Sony Ericsson announced Android software upgrade plans for its Xperia smartphone line on Thursday, saying that all 2011 Xperia handsets will get Android 2.3.4. The upgrades will begin in a phased rollout this October, with options to get the software over the air or by direct download via computer. News of the upgrade should be welcomed by current Sony Ericsson (s sny)(s eric) owners, as the company’s first Android handsets were among the slowest in the industry to see newer versions of Google’s (s goog) operating system.
The update is mainly a maintenance release, but Sony Ericsson is including one key feature that many other Android 2.3.4 phones are lacking: support for Google Talk video chat. Also included are features specific to the Xperia line, such as deeper Facebook integration with single sign-on, contact and calendar sync; Facebook photo integration with the handset’s image gallery; and a media discovery widget to see what media your Facebook friends are recommending.
After the update, Xperia owners will also have screen-capture functionality, USB peripheral support, Swype text input and a panoramic scene capture in the camera application. The panorama feature can capture a 3-D image, but a 3-D television is required to see it.

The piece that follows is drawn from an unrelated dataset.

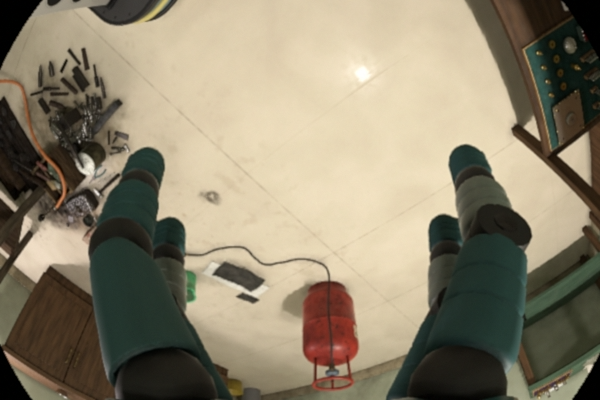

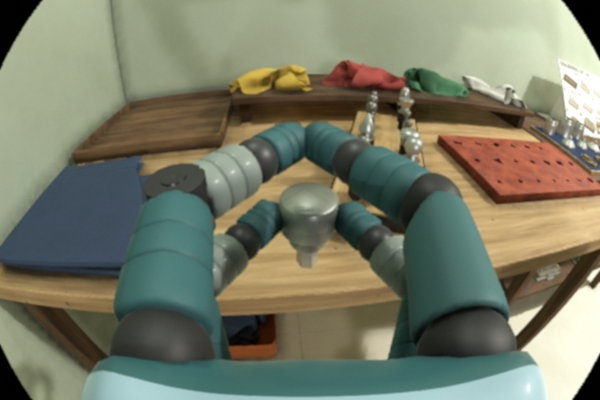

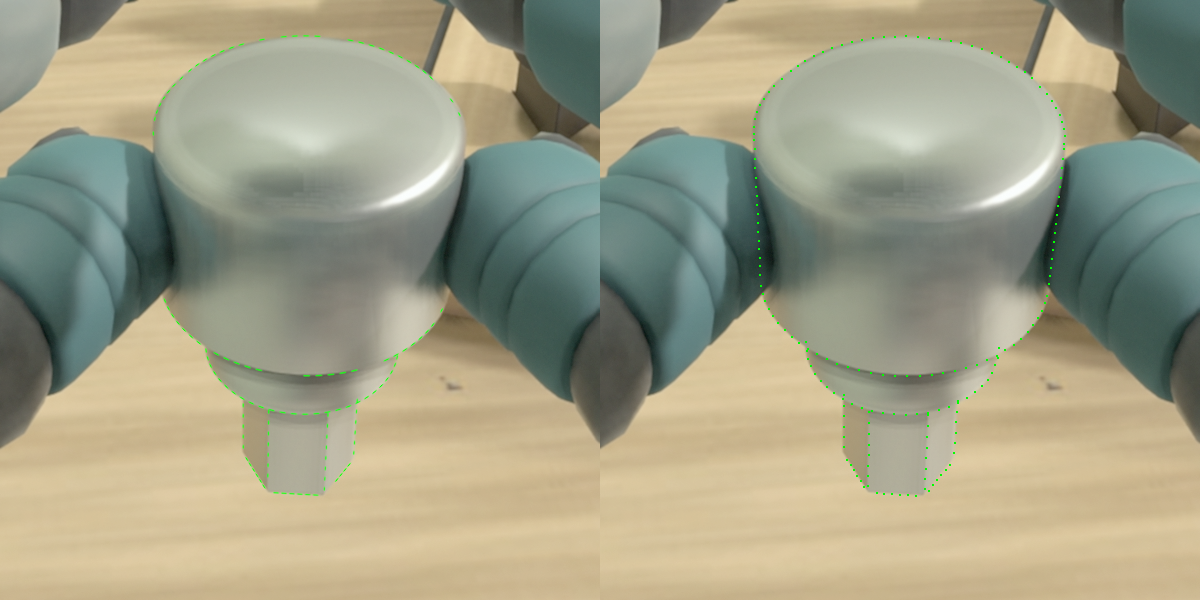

Android 2.3.4 will also power the newest addition to Sony Ericsson’s smartphone lineup when the Xperia Neo V arrives in the fourth quarter of this year. The new handset uses Sony’s Mobile Bravia Engine for the 3.7-inch 480 x 854 display, bringing improved contrast, noise reduction and color management, similar to that of a Bravia television. The new Neo V is powered by a 1 GHz Snapdragon (s qcom) CPU and comes with a scant 1 GB of internal storage, of which 320 MB is user accessible. The phone does have a microSD memory card slot capable of expanding storage by another 32 GB, however.
The software update is certainly good news, but the new Xperia Neo V seems more of the same, at least on paper. Last September, Sony Ericsson said it planned to become the top Android handset seller in the world, and while the new Xperia phone and software updates will keep current owners happy, neither seems revolutionary enough for the company to make good on its goal in the near future.